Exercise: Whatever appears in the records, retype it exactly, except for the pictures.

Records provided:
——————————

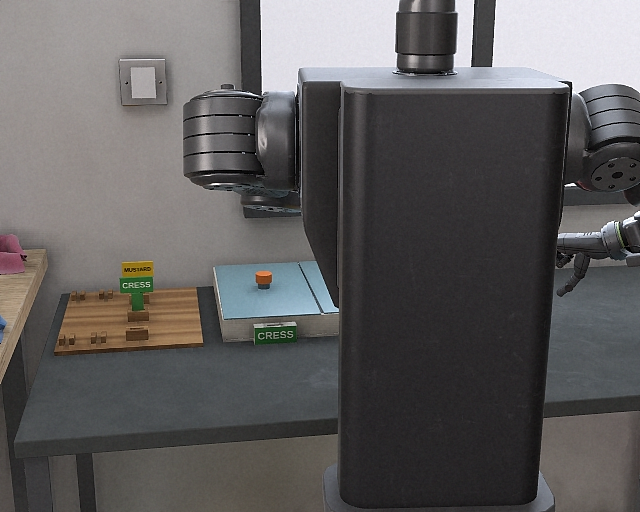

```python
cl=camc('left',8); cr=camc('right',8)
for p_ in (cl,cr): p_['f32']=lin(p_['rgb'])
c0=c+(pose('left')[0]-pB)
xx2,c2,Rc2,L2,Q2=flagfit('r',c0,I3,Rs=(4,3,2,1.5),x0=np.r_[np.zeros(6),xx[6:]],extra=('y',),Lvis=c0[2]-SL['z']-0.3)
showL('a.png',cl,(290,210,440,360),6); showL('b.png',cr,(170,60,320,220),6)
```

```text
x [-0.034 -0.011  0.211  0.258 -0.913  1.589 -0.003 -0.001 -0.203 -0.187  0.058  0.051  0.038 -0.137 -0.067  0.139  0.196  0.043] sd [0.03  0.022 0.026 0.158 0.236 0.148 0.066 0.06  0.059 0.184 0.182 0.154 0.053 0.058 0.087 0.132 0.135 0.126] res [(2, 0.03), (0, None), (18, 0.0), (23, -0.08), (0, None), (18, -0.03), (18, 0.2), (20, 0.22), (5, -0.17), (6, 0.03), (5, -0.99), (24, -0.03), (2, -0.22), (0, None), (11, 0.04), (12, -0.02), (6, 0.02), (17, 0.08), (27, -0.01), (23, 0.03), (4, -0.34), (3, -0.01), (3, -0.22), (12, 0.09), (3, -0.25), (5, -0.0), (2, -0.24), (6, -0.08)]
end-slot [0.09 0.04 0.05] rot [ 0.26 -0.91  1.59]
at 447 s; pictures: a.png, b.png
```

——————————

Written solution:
```python
cl=camc('left',8); cr=camc('right',8)
for p_ in (cl,cr): p_['f32']=lin(p_['rgb'])
c0=c+(pose('left')[0]-pB)
xx2,c2,Rc2,L2,Q2=flagfit('r',c0,I3,Rs=(4,3,2,1.5),x0=np.r_[np.zeros(6),xx[6:]],extra=('y',),Lvis=c0[2]-SL['z']-0.3)
showL('a.png',cl,(290,210,440,360),6); showL('b.png',cr,(170,60,320,220),6)
```

```text
x [-0.034 -0.011  0.211  0.258 -0.913  1.589 -0.003 -0.001 -0.203 -0.187  0.058  0.051  0.038 -0.137 -0.067  0.139  0.196  0.043] sd [0.03  0.022 0.026 0.158 0.236 0.148 0.066 0.06  0.059 0.184 0.182 0.154 0.053 0.058 0.087 0.132 0.135 0.126] res [(2, 0.03), (0, None), (18, 0.0), (23, -0.08), (0, None), (18, -0.03), (18, 0.2), (20, 0.22), (5, -0.17), (6, 0.03), (5, -0.99), (24, -0.03), (2, -0.22), (0, None), (11, 0.04), (12, -0.02), (6, 0.02), (17, 0.08), (27, -0.01), (23, 0.03), (4, -0.34), (3, -0.01), (3, -0.22), (12, 0.09), (3, -0.25), (5, -0.0), (2, -0.24), (6, -0.08)]
end-slot [0.09 0.04 0.05] rot [ 0.26 -0.91  1.59]
at 447 s; pictures: a.png, b.png
```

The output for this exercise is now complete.